L’affare sembra quindi concluso, viene proposto un brindisi ma, come lo spettatore ha appreso poco prima, Tommy è ora un uomo sobrio – quantomeno per quanto riguarda l’alcol – e, a quanto pare, non essere un alcolista negli anni ’30 era motivo di vergogna e scherno da parte di chiunque. A ridere per ultimo, però, sarà lo stesso Tommy, a conoscenza dell’identità di un presunto traditore tra le fila degli uomini dello zio Jack, sussurrato ad un orecchio con la glaciale compostezza che da sempre caratterizza il personaggio di Cillian Murphy.

FAMILY BUSINESS


I now realize that whisky is just fuel for the loud engines inside your head.

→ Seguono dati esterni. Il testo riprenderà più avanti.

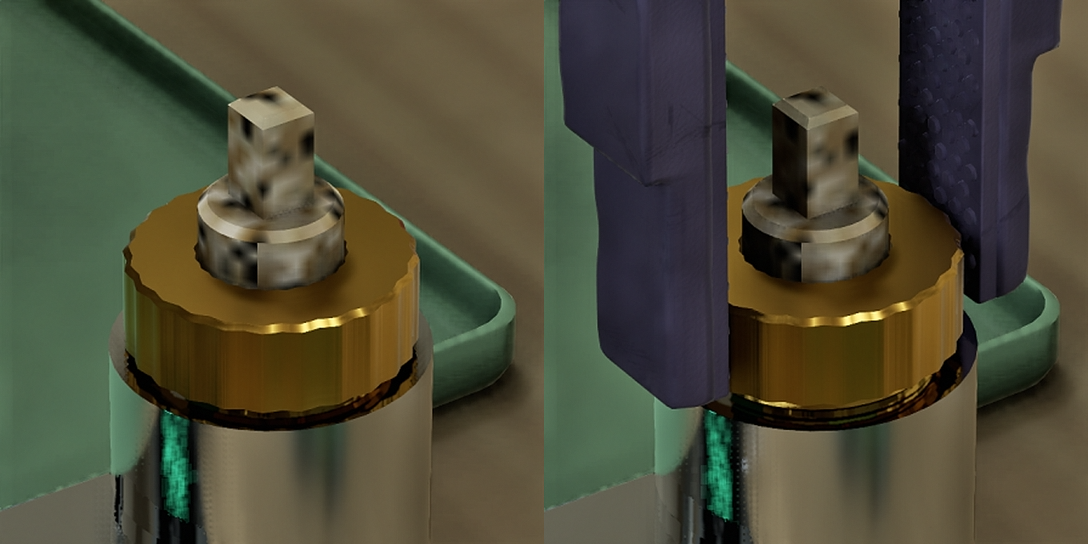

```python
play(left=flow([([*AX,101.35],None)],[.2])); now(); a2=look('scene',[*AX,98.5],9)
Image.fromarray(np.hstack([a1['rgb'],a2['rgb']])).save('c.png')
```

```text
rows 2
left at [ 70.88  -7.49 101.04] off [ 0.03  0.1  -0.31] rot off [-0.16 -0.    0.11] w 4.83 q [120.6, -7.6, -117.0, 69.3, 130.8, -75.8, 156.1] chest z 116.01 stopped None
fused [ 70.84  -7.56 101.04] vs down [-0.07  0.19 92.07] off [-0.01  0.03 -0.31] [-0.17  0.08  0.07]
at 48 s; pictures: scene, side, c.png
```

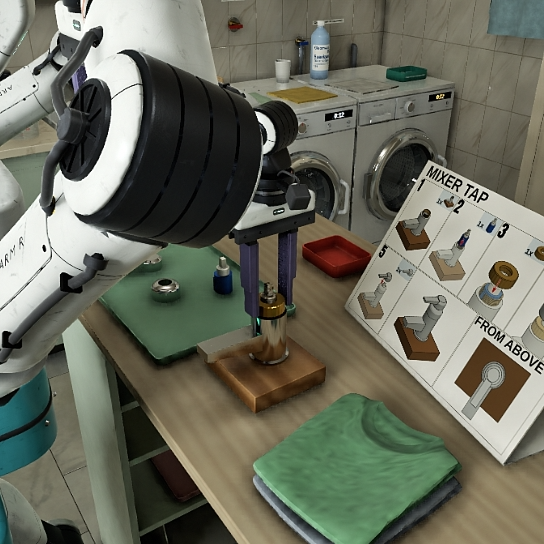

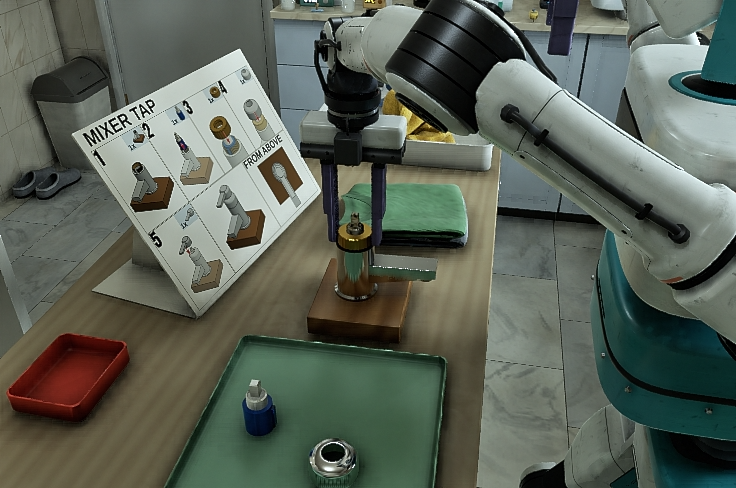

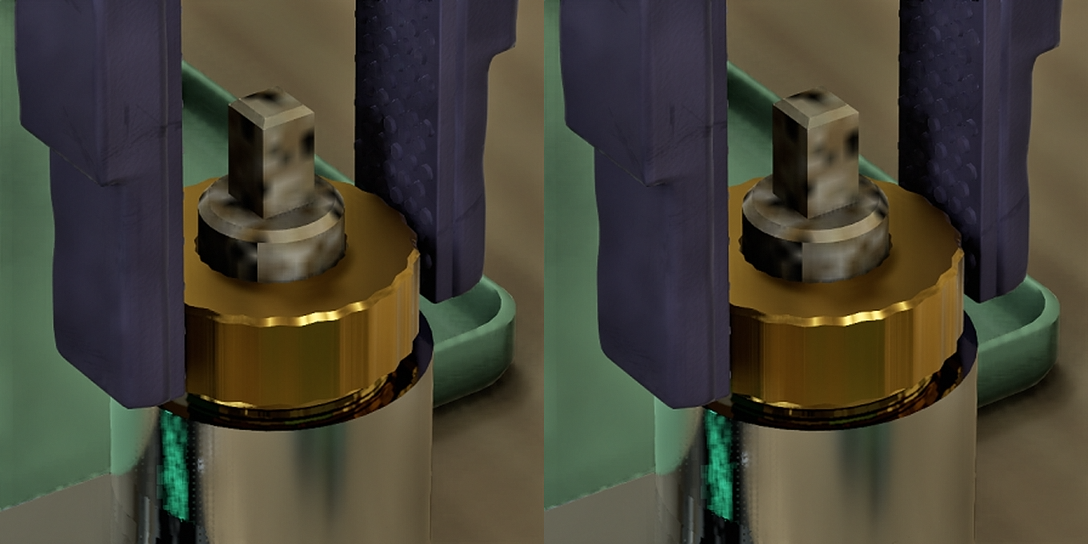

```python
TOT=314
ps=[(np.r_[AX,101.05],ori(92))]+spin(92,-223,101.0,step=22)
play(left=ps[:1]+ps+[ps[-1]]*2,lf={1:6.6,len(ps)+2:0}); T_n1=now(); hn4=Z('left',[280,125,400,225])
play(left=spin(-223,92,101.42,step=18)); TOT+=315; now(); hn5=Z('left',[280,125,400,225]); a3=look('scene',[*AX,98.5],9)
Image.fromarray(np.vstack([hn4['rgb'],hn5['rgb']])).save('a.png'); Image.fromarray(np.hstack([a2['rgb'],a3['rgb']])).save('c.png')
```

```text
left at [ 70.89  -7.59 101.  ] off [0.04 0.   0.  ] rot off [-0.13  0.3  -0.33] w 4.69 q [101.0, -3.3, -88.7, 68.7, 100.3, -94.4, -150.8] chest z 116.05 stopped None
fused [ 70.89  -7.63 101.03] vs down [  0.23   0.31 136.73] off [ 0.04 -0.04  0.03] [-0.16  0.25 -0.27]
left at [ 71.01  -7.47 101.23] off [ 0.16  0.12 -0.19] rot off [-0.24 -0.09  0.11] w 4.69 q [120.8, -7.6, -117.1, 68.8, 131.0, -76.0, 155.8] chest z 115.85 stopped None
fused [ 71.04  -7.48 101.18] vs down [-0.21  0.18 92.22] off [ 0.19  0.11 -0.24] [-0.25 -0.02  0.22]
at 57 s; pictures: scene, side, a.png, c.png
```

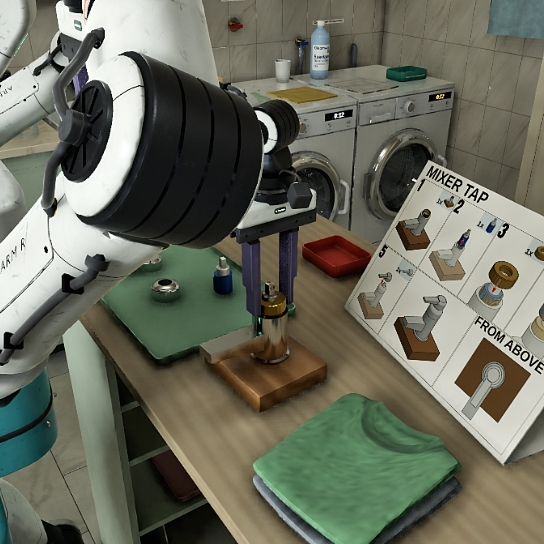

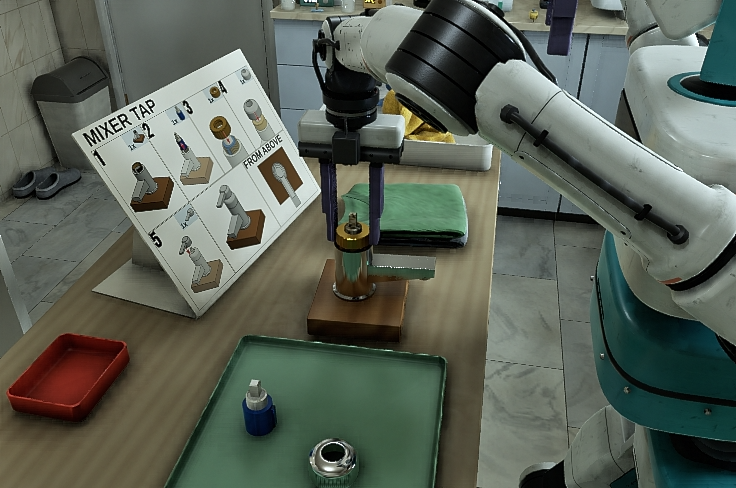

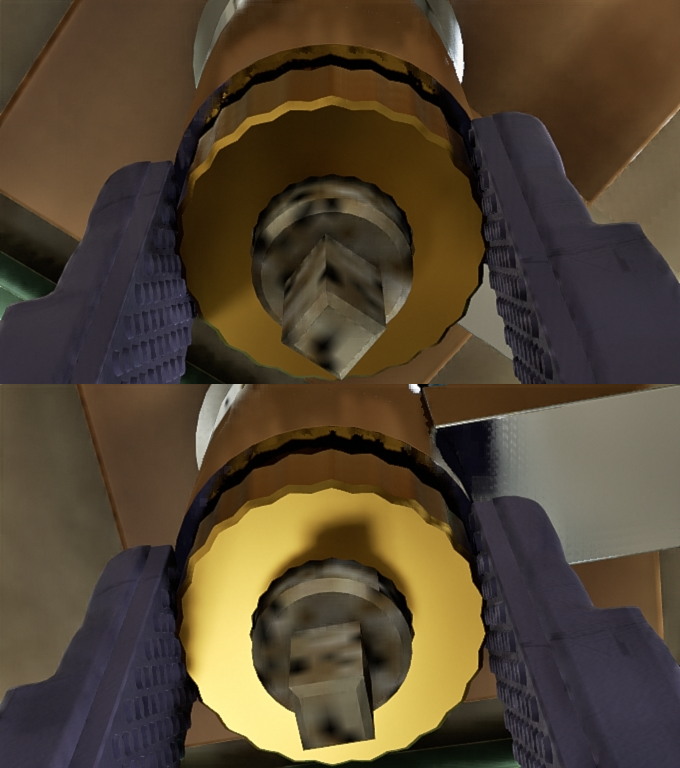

Se la morte di Polly ha spinto Thomas a liberarsi dalla schiavitù impostagli dall’alcol, rendendolo visibilmente più lucido e concentrato, sorte diversa ha atteso il più grande degli Shelby. Arthur infatti ricade nel tunnel della dipendenza, stavolta da oppio, impersonando il peggior Babbo Natale della storia e riportando il personaggio a confrontarsi nuovamente con i suoi demoni più oscuri.
Si tratta comunque di una parentesi molto breve in un episodio principalmente Tommy-centrico e che lascia invece più spazio a Michael e Gina, che in questa stagione sembrano occupare un ruolo di rilievo rispetto alle precedenti. Il tema della vendetta nei confronti del fratello sembra essere uno degli aspetti più importanti messi in scena finora, oltre che costituire un ottimo stratagemma per generare continua tensione nel corso dei vis a vis ra i due personaggi.
La partita a scacchi è cominciata e Thomas ha già fatto la sua prima mossa, incastrando Michael e facendolo arrestare con la minaccia di tenerlo dentro per un bel po’ di tempo, tentando di convincere nel frattempo la moglie a fare da tramite tra lui e Jack Nelson con la minaccia di entrare in affare con gli ebrei di Solomon. La ritrovata lucidità di Tommy sembra aver riportato il personaggio ai fasti delle prime stagioni, prima della scomparsa di Grace e del successivo crollo psicologico, ma la partita è appena cominciata e Michael non sembra intenzionato ad arrendersi così facilmente senza prima combattere.

 

THUMBS UP THUMBS DOWN
  • Come al solito uno spettacolo per gli occhi
  • L’ignoranza di Tommy Shelby quando è sobrio
  • Prima scena dedicata ad Arthur: lui strafatto sulle scale che non sa manco come si chiama
  • La vendetta promessa da Michael
  • Più spazio ad Anya Taylor-Joy e alla sua Gina
  • Il faccia a faccia finale tra Michael e Tommy
  • Nulla di rilevante

 

Si potrebbe tranquillamente cominciare con la massima valutazione ma trattandosi di un episodio molto introduttivo ci si accontenta di un Thank in attesa, probabilmente, di una lunga sfilza di Bless ad accompagnare la corsa finale della serie.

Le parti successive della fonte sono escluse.